Capítulo 39: Eu deixei você cair
Wagner e
Pedro, como tudo começou...
O discurso de Dupré
terminou com lágrimas dele e de todos que estavam presentes. Wagner não
conseguiu conter o choro e saiu do velório correndo. Sem olhar para o nada e
sem enxergar ninguém, o adolescente acabou esbarrando em um convidado, um
adolescente como ele, já na saída.
–Me desculpa. –Pediu Wagner, aos prantos.
–Preciso ir.
–Ei, calma aí cara. –Pedro estendeu seus
braços e acolheu o jovem assustado neles. –Vou te tirar daqui.
–Por que tudo tem que ser tão complicado e
injusto? Ela tinha tanto o que viver, eu a amava tanto...
–Infelizmente a vida não tem explicação.
A cura de lágrimas acompanhada de afeto e compreensão...
Bem longe de casa e
acompanhado de um rapaz belo, Wagner pode espairecer um pouco e “esquecer” os
acontecimentos dos últimos dias. Sentado na beira da cama de Pedro, Wagner
observou as paredes do rapaz, repletas de molduras em preto e branco de fotos
suas e de sua família, de quando ele era criança. Ambos de mãos dadas na praia,
em parques temáticos... Em todas as fotografias um sorriso imenso habitava o
rosto daqueles que faziam elas. Ver aquelas fotos fez com que lágrimas
brotassem nos olhos de Wagner.
–Tem algo de errado? –Indagou Pedro,
preocupado.
–Por que me trouxe até a sua casa? Nem me
conhece... –Disse Wagner. –As pessoas não trazem estranhos até seu quarto, se
for me matar faça logo.
–Não seja bobo. Eu não sou qualquer pessoa,
meu sentimentalismo faz com que eu me preocupe até com quem eu não conheço, e
você estava em prantos no velório da sua avó.
–Ela era a pessoa mais importante da minha
vida, difícil não estar em prantos.
–Onde você vai passar o natal e o réveillon?
–Em casa... Por quê?
–Meus pais e eu iremos celebrar no Rio de
Janeiro, a queima de fogos na praia de Copacabana é divina, poderia vir com
agente.
–Prometi a minha namorada que daria atenção a
ela depois que tudo isso passasse.
–Se mudar de ideia, meu convite ainda está de
pé.
–Obrigado.
–Agradeça aceitando o meu convite.
O amor que crescia no coração de ambos se tornava forte demais para ser
separado...
Após encostar o
celular no ouvido esquerdo e ouvir a voz grossa de Pedro, Wagner se esqueceu de
toda a magia que Isabella havia lhe transmitido ao chegar à mansão. Havia algo
naquele rapaz que lhe encantava de uma maneira diferente, mas como ele poderia
contar a alguém sobre aquela sensação? Sua avó, que naturalmente lhe entenderia
e lhe diria o que fazer estava morta, então ele resolveu apenas atender e
esquecer tudo aquilo.
–Faltam duas semanas para o Natal e você não
me ligou então resolvi ligar. –Disse Pedro, aparentando estar sorrindo do outro
lado da linha pelo tom de voz adocicado. –Fiz mal?
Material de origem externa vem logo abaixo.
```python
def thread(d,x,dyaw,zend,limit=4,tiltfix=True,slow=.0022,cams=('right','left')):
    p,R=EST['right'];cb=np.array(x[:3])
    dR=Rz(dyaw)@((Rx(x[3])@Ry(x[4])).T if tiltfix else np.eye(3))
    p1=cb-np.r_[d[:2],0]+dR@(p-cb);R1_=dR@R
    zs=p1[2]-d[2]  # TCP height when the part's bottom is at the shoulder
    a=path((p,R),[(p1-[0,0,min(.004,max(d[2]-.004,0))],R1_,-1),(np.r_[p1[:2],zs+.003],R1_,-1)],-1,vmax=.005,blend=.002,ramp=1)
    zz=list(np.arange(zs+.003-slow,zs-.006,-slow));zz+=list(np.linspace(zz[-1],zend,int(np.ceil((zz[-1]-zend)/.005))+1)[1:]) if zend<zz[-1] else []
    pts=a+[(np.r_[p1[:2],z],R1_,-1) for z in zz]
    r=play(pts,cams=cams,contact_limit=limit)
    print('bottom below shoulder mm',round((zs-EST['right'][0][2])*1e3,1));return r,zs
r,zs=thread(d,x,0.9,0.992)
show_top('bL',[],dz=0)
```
–Não... –Respondeu Wagner. –Na verdade fez
bem. Desculpe por esquecer, é que...
–Não precisa explicar, eu sei das coisas que
andam acontecendo com você nesses últimos dias.
–Obrigado por entender.
–Mais e então, você vai vir comigo e meus pais
para o Rio de Janeiro?
–Minha namorada acabou de chegar de Curitiba.
–Ainda temos duas semanas, poderá curtir ela
até viajarmos... Só, por favor, não diga não.
–É tão importante para você que eu vá?
–Muito mais do que você imagina.
–Nesse caso, prometo pensar com carinho.
–Pense. E por favor, não diga não.
–Não direi...
Sexo é consequência...
Em baixo do chuveiro,
Wagner e Pedro se amavam incondicionalmente. O que eles faziam, parecia tão
proibido e tão bonito, que a cada movimento, a vontade de continuar o ato se
tornava mais forte. Ambos exploravam seus corpos de uma maneira tão “suja” ao
modo de ver pela sociedade. O toque de ambas as mãos foi muito mais além do que
imaginavam. A água quente que caía do chuveiro, apenas contribuiu para tornar
tudo mais perfeito. E em um momento de transe, Wagner disse a Pedro,
silenciosamente:
–Eu te amo, espero que quando acordamos no dia
seguinte, você possa me perdoar.
E o dia seguinte jamais existiu...
A água quente caiu sobre o corpo molhe de Wagner
e se misturou com as lágrimas que escorriam de seus olhos. Na mente do rapaz,
imagens de momentos felizes ao lado de Pedro começaram a passar como um filme. Aquilo
tudo que estava acontecendo parecia um pesadelo e o que ele mais queria, era
acordar. O vapor tomou conta do banheiro. Assim como o box de vidro, o espelho
estava todo embaçado. Wagner saiu debaixo da água quente, pegou uns calmantes
dentro do armário e mergulhou em um sonho profundo e eterno, do qual nunca mais
acordaria... [...]
Ambulâncias e viaturas policiais cercavam a
mansão dos Gouveia. Os noticiários locais só falavam sobre aquele terrível
suicídio. Wagner havia sido encontrado morto dentro de sua banheira por seu
pai. Toda a família estava desesperada com o acontecido e uma polêmica havia
surgido: “O adolescente era gay.”.
–A culpa disso tudo é sua Silvana! –Exclamou Pedro aos prantos. –Você
matou o seu próprio filho com toda aquela perseguição maldita! Está satisfeita?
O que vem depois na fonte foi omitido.